Дойно детально изложил всю затею, в результате которой Вольфан через тридцать часов окажется на борту корабля и сможет в течение сорока дней не ступать ни на один континент и тем самым избежать всякой опасности. Потом он сойдет на берег в Южной Америке, и у него будет время подготовить себе условия для совершенно новой жизни, так что преследователи на долгие годы потеряют его из виду. Капитан уже предупрежден, он ожидает пассажира, которого представит матросам, как журналиста, но он, разумеется, тоже не знает, что это Вольфан. Эту возможность бегства Карел как-то в минуту паники подготовил для себя, а теперь передает своему другу. Самое трудное сейчас — выйти из дому и уехать из этих мест, но у Дойно были предложения Карела и на этот счет.
Пока Дойно дотошно, во всех деталях, излагал план, Вольфан неподвижно сидел в глубоком кресле, опустив голову на грудь, и, казалось, дремал. И лишь уловив какой-то шорох, он поднял голову, посмотрел на зеркала и с помощью какого-то устройства, бывшего у него под рукой, переставил их. Его длинное лицо было ничем не примечательно, не интересно, его нельзя было назвать ни красивым, ни уродливым, ни умным, ни глупым. Ни единой приметной черты, ничего запоминающегося. Разве что глаза — водянисто-зеленые, за очками в белой оправе. Определить его возраст тоже было затруднительно. На вид лет двадцать восемь, а может, и все сорок. По всем приметам абсолютно заурядный человек. Такому везде легко улизнуть, подумал Дойно, разглядывая его. Он не похож на гениального организатора, на человека, уже годами властного над жизнью и смертью сотен людей. И уж совсем он не похож на того, что давным-давно распоряжается огромными богатствами.
— Звучит это все недурно, однако тут есть несколько маленьких ошибок, но ничего не попишешь. Знаете, Фабер, в чем состоит самая большая ошибка?
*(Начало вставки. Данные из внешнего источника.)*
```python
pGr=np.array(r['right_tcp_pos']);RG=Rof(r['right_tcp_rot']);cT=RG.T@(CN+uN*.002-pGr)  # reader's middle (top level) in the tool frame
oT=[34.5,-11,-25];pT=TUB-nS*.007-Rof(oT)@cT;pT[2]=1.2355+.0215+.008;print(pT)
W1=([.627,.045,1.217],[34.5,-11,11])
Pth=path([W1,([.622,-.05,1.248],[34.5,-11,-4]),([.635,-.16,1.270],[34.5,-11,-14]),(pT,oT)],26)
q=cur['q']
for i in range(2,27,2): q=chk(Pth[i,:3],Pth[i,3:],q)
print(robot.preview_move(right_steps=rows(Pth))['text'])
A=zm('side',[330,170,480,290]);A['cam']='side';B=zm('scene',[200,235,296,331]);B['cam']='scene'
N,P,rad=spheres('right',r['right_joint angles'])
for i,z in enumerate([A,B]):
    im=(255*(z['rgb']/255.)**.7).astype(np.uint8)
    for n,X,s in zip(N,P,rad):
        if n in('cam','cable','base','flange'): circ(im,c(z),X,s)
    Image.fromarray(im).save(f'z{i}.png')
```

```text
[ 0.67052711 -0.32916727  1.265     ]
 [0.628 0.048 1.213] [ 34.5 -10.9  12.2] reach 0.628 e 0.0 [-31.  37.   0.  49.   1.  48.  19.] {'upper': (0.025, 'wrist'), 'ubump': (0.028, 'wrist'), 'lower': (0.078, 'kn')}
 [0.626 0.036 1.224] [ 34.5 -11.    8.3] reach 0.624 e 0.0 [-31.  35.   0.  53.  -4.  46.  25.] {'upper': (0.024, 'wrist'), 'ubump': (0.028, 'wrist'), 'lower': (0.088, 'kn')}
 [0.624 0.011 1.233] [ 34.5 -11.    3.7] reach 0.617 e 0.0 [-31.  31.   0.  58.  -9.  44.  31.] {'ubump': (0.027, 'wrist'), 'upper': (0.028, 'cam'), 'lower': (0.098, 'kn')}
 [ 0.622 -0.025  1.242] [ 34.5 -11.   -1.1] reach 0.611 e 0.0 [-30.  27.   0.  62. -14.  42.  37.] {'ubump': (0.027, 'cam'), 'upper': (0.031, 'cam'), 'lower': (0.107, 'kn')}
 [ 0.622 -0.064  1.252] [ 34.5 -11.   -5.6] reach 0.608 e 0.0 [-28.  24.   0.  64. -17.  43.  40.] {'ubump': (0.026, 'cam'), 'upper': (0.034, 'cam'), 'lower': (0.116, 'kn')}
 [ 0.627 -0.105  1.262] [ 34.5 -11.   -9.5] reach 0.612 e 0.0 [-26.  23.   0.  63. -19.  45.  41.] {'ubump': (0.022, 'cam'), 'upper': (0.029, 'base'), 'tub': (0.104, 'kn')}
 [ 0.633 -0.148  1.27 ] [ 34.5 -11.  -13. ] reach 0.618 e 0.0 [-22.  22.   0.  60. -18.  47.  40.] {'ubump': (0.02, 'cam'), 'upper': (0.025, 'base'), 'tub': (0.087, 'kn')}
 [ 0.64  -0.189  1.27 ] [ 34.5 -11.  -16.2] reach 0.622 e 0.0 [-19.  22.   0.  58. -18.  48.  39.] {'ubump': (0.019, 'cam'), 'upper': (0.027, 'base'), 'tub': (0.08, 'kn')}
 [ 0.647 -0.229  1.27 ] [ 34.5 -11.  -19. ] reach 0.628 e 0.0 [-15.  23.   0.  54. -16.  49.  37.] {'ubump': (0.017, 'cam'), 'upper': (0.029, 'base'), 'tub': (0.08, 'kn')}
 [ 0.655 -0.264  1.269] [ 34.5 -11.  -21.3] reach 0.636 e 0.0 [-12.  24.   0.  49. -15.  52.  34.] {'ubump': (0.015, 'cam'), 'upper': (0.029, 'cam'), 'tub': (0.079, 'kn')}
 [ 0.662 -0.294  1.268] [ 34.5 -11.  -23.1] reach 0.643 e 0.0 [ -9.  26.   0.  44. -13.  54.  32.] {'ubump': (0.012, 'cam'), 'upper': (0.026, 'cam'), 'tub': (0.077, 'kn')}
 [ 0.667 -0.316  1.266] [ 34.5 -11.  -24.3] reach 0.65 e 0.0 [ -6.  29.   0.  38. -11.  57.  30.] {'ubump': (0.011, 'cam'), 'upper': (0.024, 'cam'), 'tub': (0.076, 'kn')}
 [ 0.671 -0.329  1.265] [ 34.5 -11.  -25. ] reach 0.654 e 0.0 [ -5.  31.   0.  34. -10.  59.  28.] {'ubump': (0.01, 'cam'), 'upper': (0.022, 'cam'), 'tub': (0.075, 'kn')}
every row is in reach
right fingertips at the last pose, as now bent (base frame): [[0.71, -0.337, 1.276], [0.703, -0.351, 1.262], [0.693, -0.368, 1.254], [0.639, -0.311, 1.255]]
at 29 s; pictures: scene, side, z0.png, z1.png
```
— Нет, но я плохо ориентируюсь в таких делах, я…
— Разумеется, вы никогда не служили в аппарате, да, я знаю, — перебил его Вольфан. — Хуже всего то, что этот план знает Карел, что именно он его создатель.
— Но он же хочет вас спасти, потому-то я и приехал.
— Это вы хотите меня спасти, я, правда, еще не знаю почему, но Карел? Хорошо, допустим, позавчера он хотел меня спасти или еще вчера утром, но днем он мог и передумать. А то обстоятельство, что он так детально знает весь план, позволяет ему уничтожить меня, где и когда ему вздумается.
Он сделал такой странный жест, словно подчеркивая им сказанное, молитвенно сложил руки. Только тут Дойно заметил, что в его пепельных волосах сверкает лысина, похожая на тонзуру.
— Почему он захочет вас уничтожить?
— Во-первых, потому что он мой друг, и мне он за слишком многое благодарен. А как иначе он сможет доказать свою верность партии, он просто обязан хотеть уничтожить меня, во-вторых…
— Но это же безумие!
— Почему, Фабер? Разве вы сами в течение многих лет не защищали те решения, против которых поначалу решительно возражали, и все только, чтобы доказать свою верность партии? Именно так и поступает Карел. Вы согласны?